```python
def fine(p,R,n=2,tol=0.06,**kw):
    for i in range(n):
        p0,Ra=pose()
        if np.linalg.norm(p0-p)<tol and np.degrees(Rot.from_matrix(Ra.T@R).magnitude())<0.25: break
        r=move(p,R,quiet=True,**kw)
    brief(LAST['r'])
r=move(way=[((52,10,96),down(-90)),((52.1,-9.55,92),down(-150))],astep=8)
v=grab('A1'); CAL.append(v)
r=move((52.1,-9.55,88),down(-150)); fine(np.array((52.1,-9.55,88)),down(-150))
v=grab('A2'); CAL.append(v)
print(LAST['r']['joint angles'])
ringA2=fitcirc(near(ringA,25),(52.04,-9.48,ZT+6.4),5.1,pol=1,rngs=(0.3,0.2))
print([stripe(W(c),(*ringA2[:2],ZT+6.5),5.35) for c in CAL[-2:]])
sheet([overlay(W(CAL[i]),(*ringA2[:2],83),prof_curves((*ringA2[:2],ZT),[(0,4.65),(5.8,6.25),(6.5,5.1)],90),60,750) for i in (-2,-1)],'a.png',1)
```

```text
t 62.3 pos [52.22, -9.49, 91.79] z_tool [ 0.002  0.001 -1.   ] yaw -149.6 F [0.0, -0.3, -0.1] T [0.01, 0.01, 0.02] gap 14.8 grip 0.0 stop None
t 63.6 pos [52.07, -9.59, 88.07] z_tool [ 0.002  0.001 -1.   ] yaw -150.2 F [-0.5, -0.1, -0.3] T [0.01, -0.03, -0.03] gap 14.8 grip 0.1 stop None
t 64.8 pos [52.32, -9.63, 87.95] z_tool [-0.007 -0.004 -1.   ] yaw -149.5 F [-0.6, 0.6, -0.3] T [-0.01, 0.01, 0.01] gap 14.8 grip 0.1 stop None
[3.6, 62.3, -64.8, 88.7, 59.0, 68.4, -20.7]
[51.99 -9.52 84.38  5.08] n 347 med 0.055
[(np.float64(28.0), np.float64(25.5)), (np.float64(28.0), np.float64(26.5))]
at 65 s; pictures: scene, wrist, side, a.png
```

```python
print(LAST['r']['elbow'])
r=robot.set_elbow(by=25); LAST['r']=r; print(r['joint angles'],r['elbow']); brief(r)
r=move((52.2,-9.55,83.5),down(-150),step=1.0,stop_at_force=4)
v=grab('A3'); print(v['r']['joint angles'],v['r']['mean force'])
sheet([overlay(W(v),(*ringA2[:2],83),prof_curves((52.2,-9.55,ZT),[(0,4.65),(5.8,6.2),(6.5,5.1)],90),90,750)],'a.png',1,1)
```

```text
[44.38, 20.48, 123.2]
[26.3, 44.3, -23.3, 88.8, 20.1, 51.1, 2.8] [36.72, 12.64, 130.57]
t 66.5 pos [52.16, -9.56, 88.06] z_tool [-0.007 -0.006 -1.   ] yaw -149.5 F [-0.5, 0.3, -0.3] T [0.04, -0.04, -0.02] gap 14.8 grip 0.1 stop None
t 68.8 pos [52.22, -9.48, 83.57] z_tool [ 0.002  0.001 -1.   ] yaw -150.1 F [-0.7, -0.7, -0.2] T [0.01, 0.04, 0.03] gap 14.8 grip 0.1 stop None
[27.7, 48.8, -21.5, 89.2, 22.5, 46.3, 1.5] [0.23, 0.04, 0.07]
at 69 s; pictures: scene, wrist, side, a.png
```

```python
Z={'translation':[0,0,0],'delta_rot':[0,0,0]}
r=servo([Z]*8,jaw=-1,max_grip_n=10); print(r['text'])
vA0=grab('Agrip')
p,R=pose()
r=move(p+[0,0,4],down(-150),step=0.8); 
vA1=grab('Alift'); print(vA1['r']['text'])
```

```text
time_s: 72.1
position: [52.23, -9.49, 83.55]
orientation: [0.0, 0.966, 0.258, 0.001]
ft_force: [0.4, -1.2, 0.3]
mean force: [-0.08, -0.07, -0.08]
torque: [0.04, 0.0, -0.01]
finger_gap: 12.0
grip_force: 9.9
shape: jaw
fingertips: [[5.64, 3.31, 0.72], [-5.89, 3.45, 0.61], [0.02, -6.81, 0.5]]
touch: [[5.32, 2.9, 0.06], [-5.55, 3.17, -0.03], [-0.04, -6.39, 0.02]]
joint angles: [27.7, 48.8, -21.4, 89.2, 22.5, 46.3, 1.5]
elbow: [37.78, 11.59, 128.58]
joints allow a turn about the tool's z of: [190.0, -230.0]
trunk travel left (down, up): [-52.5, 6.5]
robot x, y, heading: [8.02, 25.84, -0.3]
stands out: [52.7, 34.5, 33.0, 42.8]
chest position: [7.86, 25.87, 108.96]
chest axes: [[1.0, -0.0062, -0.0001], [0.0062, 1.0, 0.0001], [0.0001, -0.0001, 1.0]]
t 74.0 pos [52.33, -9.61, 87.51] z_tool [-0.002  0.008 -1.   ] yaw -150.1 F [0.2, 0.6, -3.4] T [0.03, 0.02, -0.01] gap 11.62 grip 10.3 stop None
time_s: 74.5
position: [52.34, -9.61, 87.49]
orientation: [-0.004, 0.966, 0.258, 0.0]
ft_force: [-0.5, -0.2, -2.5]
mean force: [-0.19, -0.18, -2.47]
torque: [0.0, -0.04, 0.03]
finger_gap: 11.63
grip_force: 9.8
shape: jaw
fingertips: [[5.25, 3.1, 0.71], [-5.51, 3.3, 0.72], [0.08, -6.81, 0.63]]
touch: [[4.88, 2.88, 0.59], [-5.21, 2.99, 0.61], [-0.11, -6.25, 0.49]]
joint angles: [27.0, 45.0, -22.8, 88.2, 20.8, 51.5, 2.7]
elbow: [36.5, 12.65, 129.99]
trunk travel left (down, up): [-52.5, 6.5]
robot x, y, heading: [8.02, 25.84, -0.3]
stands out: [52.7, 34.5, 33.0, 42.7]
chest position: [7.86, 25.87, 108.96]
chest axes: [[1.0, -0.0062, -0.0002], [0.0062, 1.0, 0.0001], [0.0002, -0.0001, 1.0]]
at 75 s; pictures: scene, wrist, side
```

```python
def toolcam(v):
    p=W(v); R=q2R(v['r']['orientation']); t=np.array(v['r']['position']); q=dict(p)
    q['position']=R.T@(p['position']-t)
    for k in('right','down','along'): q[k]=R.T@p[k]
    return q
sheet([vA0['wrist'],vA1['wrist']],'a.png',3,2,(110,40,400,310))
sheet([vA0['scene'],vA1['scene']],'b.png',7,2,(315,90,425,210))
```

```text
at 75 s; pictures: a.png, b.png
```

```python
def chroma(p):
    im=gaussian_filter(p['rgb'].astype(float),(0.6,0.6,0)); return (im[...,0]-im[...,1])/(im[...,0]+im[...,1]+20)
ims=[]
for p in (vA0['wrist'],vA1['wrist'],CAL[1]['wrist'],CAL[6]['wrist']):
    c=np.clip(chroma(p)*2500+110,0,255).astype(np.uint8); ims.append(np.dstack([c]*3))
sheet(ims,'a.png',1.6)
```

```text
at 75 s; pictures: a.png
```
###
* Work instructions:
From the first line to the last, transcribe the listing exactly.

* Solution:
```python
def fine(p,R,n=2,tol=0.06,**kw):
    for i in range(n):
        p0,Ra=pose()
        if np.linalg.norm(p0-p)<tol and np.degrees(Rot.from_matrix(Ra.T@R).magnitude())<0.25: break
        r=move(p,R,quiet=True,**kw)
    brief(LAST['r'])
r=move(way=[((52,10,96),down(-90)),((52.1,-9.55,92),down(-150))],astep=8)
v=grab('A1'); CAL.append(v)
r=move((52.1,-9.55,88),down(-150)); fine(np.array((52.1,-9.55,88)),down(-150))
v=grab('A2'); CAL.append(v)
print(LAST['r']['joint angles'])
ringA2=fitcirc(near(ringA,25),(52.04,-9.48,ZT+6.4),5.1,pol=1,rngs=(0.3,0.2))
print([stripe(W(c),(*ringA2[:2],ZT+6.5),5.35) for c in CAL[-2:]])
sheet([overlay(W(CAL[i]),(*ringA2[:2],83),prof_curves((*ringA2[:2],ZT),[(0,4.65),(5.8,6.25),(6.5,5.1)],90),60,750) for i in (-2,-1)],'a.png',1)
```

```text
t 62.3 pos [52.22, -9.49, 91.79] z_tool [ 0.002  0.001 -1.   ] yaw -149.6 F [0.0, -0.3, -0.1] T [0.01, 0.01, 0.02] gap 14.8 grip 0.0 stop None
t 63.6 pos [52.07, -9.59, 88.07] z_tool [ 0.002  0.001 -1.   ] yaw -150.2 F [-0.5, -0.1, -0.3] T [0.01, -0.03, -0.03] gap 14.8 grip 0.1 stop None
t 64.8 pos [52.32, -9.63, 87.95] z_tool [-0.007 -0.004 -1.   ] yaw -149.5 F [-0.6, 0.6, -0.3] T [-0.01, 0.01, 0.01] gap 14.8 grip 0.1 stop None
[3.6, 62.3, -64.8, 88.7, 59.0, 68.4, -20.7]
[51.99 -9.52 84.38  5.08] n 347 med 0.055
[(np.float64(28.0), np.float64(25.5)), (np.float64(28.0), np.float64(26.5))]
at 65 s; pictures: scene, wrist, side, a.png
```

```python
print(LAST['r']['elbow'])
r=robot.set_elbow(by=25); LAST['r']=r; print(r['joint angles'],r['elbow']); brief(r)
r=move((52.2,-9.55,83.5),down(-150),step=1.0,stop_at_force=4)
v=grab('A3'); print(v['r']['joint angles'],v['r']['mean force'])
sheet([overlay(W(v),(*ringA2[:2],83),prof_curves((52.2,-9.55,ZT),[(0,4.65),(5.8,6.2),(6.5,5.1)],90),90,750)],'a.png',1,1)
```

```text
[44.38, 20.48, 123.2]
[26.3, 44.3, -23.3, 88.8, 20.1, 51.1, 2.8] [36.72, 12.64, 130.57]
t 66.5 pos [52.16, -9.56, 88.06] z_tool [-0.007 -0.006 -1.   ] yaw -149.5 F [-0.5, 0.3, -0.3] T [0.04, -0.04, -0.02] gap 14.8 grip 0.1 stop None
t 68.8 pos [52.22, -9.48, 83.57] z_tool [ 0.002  0.001 -1.   ] yaw -150.1 F [-0.7, -0.7, -0.2] T [0.01, 0.04, 0.03] gap 14.8 grip 0.1 stop None
[27.7, 48.8, -21.5, 89.2, 22.5, 46.3, 1.5] [0.23, 0.04, 0.07]
at 69 s; pictures: scene, wrist, side, a.png
```

```python
Z={'translation':[0,0,0],'delta_rot':[0,0,0]}
r=servo([Z]*8,jaw=-1,max_grip_n=10); print(r['text'])
vA0=grab('Agrip')
p,R=pose()
r=move(p+[0,0,4],down(-150),step=0.8); 
vA1=grab('Alift'); print(vA1['r']['text'])
```

```text
time_s: 72.1
position: [52.23, -9.49, 83.55]
orientation: [0.0, 0.966, 0.258, 0.001]
ft_force: [0.4, -1.2, 0.3]
mean force: [-0.08, -0.07, -0.08]
torque: [0.04, 0.0, -0.01]
finger_gap: 12.0
grip_force: 9.9
shape: jaw
fingertips: [[5.64, 3.31, 0.72], [-5.89, 3.45, 0.61], [0.02, -6.81, 0.5]]
touch: [[5.32, 2.9, 0.06], [-5.55, 3.17, -0.03], [-0.04, -6.39, 0.02]]
joint angles: [27.7, 48.8, -21.4, 89.2, 22.5, 46.3, 1.5]
elbow: [37.78, 11.59, 128.58]
joints allow a turn about the tool's z of: [190.0, -230.0]
trunk travel left (down, up): [-52.5, 6.5]
robot x, y, heading: [8.02, 25.84, -0.3]
stands out: [52.7, 34.5, 33.0, 42.8]
chest position: [7.86, 25.87, 108.96]
chest axes: [[1.0, -0.0062, -0.0001], [0.0062, 1.0, 0.0001], [0.0001, -0.0001, 1.0]]
t 74.0 pos [52.33, -9.61, 87.51] z_tool [-0.002  0.008 -1.   ] yaw -150.1 F [0.2, 0.6, -3.4] T [0.03, 0.02, -0.01] gap 11.62 grip 10.3 stop None
time_s: 74.5
position: [52.34, -9.61, 87.49]
orientation: [-0.004, 0.966, 0.258, 0.0]
ft_force: [-0.5, -0.2, -2.5]
mean force: [-0.19, -0.18, -2.47]
torque: [0.0, -0.04, 0.03]
finger_gap: 11.63
grip_force: 9.8
shape: jaw
fingertips: [[5.25, 3.1, 0.71], [-5.51, 3.3, 0.72], [0.08, -6.81, 0.63]]
touch: [[4.88, 2.88, 0.59], [-5.21, 2.99, 0.61], [-0.11, -6.25, 0.49]]
joint angles: [27.0, 45.0, -22.8, 88.2, 20.8, 51.5, 2.7]
elbow: [36.5, 12.65, 129.99]
trunk travel left (down, up): [-52.5, 6.5]
robot x, y, heading: [8.02, 25.84, -0.3]
stands out: [52.7, 34.5, 33.0, 42.7]
chest position: [7.86, 25.87, 108.96]
chest axes: [[1.0, -0.0062, -0.0002], [0.0062, 1.0, 0.0001], [0.0002, -0.0001, 1.0]]
at 75 s; pictures: scene, wrist, side
```

```python
def toolcam(v):
    p=W(v); R=q2R(v['r']['orientation']); t=np.array(v['r']['position']); q=dict(p)
    q['position']=R.T@(p['position']-t)
    for k in('right','down','along'): q[k]=R.T@p[k]
    return q
sheet([vA0['wrist'],vA1['wrist']],'a.png',3,2,(110,40,400,310))
sheet([vA0['scene'],vA1['scene']],'b.png',7,2,(315,90,425,210))
```

```text
at 75 s; pictures: a.png, b.png
```

```python
def chroma(p):
    im=gaussian_filter(p['rgb'].astype(float),(0.6,0.6,0)); return (im[...,0]-im[...,1])/(im[...,0]+im[...,1]+20)
ims=[]
for p in (vA0['wrist'],vA1['wrist'],CAL[1]['wrist'],CAL[6]['wrist']):
    c=np.clip(chroma(p)*2500+110,0,255).astype(np.uint8); ims.append(np.dstack([c]*3))
sheet(ims,'a.png',1.6)
```

```text
at 75 s; pictures: a.png
```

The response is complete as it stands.